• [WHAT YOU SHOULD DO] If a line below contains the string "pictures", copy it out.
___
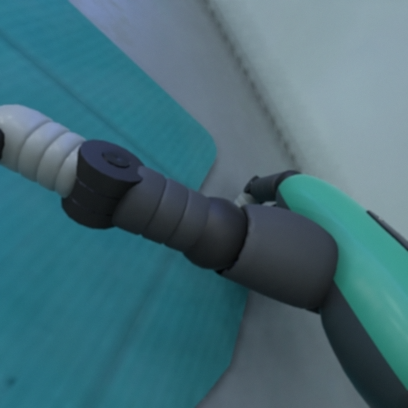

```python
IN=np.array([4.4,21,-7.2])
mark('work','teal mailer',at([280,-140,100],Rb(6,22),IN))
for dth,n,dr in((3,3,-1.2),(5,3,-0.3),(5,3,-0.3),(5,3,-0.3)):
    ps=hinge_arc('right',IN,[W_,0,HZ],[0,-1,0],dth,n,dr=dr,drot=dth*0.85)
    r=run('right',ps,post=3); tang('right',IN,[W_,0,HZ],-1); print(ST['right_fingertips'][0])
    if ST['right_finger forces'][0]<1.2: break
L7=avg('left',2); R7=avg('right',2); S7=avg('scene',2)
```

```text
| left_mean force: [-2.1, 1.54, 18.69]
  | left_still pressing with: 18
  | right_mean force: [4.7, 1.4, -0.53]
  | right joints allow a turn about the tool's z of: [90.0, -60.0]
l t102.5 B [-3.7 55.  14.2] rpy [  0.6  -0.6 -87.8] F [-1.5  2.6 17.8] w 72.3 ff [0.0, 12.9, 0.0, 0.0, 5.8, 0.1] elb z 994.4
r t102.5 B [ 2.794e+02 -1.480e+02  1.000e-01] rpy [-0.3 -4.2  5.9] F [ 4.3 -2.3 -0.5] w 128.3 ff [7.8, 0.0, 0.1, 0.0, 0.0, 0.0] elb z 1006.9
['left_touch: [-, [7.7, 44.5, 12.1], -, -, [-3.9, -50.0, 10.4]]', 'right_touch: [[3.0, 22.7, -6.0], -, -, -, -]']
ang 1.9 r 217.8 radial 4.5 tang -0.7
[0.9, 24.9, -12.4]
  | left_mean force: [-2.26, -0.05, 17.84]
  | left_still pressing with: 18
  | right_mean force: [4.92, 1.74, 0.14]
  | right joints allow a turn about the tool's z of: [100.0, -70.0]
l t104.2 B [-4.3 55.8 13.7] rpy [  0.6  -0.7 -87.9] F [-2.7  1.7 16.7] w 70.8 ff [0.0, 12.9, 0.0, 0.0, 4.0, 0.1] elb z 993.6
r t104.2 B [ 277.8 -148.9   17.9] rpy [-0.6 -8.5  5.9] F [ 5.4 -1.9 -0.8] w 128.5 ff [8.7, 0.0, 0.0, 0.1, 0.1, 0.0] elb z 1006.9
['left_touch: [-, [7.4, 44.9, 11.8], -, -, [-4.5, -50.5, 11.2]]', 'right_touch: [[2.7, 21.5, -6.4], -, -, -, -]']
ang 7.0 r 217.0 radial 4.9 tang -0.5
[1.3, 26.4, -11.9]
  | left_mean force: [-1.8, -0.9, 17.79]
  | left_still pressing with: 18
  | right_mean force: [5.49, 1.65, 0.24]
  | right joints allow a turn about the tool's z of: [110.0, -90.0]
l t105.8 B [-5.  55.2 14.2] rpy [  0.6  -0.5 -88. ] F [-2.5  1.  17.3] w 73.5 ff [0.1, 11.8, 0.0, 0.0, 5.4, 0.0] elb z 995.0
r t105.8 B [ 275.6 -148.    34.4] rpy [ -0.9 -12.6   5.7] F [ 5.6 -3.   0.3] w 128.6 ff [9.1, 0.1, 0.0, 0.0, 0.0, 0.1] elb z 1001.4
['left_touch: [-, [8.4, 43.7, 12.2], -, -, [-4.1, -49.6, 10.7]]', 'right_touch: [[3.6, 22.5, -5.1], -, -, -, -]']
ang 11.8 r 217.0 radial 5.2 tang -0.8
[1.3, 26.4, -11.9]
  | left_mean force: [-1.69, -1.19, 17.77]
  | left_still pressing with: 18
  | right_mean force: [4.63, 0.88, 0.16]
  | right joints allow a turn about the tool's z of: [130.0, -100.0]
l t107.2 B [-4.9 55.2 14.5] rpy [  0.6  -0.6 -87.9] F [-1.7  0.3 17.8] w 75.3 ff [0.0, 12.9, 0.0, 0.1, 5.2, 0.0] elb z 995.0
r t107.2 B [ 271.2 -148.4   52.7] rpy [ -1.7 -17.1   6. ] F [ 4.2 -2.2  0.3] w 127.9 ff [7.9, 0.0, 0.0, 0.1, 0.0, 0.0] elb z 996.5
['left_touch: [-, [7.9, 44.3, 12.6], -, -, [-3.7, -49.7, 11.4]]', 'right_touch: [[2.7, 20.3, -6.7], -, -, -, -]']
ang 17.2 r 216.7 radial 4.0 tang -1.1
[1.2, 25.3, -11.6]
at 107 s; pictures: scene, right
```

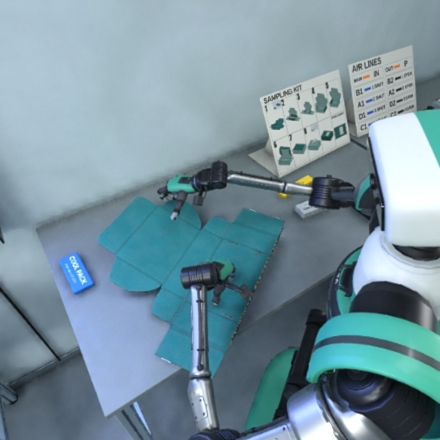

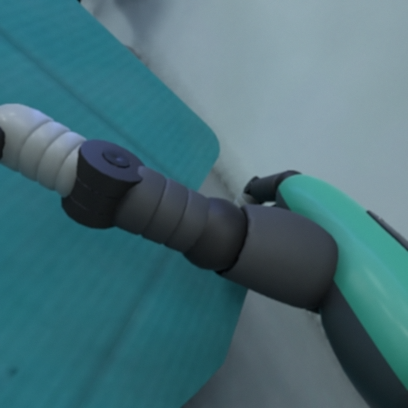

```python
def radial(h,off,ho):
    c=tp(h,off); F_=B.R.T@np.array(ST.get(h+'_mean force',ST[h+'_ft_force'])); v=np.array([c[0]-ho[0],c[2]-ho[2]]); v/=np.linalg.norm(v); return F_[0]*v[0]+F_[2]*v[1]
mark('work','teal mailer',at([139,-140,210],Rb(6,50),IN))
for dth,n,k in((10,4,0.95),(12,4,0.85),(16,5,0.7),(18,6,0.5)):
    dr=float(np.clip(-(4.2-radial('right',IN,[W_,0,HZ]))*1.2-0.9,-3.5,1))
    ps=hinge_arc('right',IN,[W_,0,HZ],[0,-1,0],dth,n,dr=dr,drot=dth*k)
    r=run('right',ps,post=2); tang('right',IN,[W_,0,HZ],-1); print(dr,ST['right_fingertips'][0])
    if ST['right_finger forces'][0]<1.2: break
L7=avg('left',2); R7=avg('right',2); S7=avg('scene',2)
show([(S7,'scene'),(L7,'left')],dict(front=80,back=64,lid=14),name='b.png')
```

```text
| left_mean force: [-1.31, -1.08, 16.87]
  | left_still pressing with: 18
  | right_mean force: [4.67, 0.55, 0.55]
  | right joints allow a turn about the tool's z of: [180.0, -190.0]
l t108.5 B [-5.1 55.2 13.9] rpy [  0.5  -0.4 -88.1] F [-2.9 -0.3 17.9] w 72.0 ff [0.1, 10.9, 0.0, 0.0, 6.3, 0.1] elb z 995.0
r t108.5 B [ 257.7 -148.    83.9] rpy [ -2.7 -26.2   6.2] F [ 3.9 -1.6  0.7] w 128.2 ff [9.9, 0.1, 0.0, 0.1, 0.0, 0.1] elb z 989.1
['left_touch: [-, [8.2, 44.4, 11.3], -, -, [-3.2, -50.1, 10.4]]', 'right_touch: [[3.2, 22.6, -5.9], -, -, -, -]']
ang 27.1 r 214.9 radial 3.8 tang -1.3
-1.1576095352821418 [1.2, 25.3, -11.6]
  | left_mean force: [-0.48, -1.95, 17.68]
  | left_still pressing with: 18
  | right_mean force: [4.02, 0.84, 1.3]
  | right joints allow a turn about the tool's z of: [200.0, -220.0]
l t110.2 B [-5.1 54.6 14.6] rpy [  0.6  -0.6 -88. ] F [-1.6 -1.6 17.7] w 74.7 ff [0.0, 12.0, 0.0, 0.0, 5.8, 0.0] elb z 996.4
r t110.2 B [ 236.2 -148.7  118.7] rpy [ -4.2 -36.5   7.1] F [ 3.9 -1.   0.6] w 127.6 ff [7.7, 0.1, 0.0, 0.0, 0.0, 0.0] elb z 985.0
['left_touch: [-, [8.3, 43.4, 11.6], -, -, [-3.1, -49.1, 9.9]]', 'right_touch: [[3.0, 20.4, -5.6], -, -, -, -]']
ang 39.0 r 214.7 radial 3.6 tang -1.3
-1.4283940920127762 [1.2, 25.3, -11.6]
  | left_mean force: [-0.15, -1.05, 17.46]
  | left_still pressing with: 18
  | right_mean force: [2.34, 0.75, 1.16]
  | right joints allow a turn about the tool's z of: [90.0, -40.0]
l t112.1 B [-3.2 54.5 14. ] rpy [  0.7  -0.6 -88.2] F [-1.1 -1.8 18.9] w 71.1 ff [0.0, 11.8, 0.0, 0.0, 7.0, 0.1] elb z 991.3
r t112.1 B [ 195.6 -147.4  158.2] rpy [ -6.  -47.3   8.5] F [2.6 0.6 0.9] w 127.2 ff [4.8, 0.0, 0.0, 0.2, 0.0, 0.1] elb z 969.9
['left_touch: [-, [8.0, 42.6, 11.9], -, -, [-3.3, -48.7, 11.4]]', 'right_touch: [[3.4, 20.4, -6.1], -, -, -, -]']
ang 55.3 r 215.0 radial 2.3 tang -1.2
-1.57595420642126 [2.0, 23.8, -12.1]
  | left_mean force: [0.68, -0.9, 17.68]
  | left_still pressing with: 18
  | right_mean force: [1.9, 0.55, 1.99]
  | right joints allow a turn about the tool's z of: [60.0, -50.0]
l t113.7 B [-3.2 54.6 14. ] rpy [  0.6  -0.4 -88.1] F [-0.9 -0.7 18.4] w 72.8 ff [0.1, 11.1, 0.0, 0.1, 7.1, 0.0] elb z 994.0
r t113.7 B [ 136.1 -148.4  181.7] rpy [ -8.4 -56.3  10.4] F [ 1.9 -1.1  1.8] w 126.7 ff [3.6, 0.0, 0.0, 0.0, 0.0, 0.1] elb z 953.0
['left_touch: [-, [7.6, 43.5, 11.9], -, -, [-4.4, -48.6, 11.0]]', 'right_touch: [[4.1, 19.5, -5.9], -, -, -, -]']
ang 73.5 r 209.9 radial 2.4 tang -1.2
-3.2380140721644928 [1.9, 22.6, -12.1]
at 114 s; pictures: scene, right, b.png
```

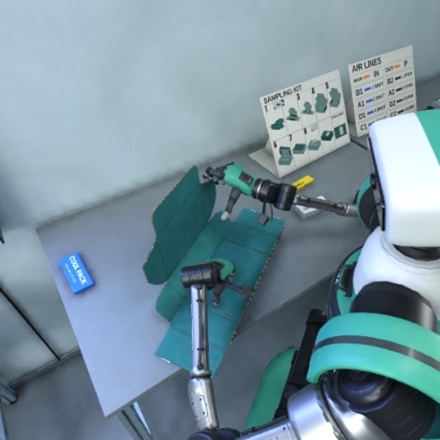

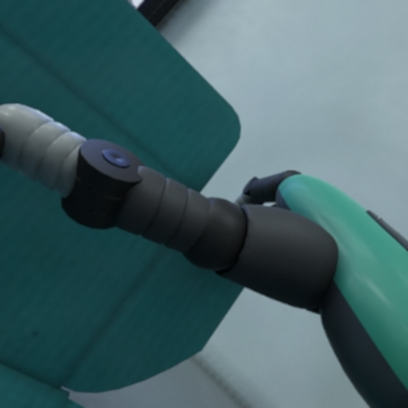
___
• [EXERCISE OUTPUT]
at 107 s; pictures: scene, right
at 114 s; pictures: scene, right, b.png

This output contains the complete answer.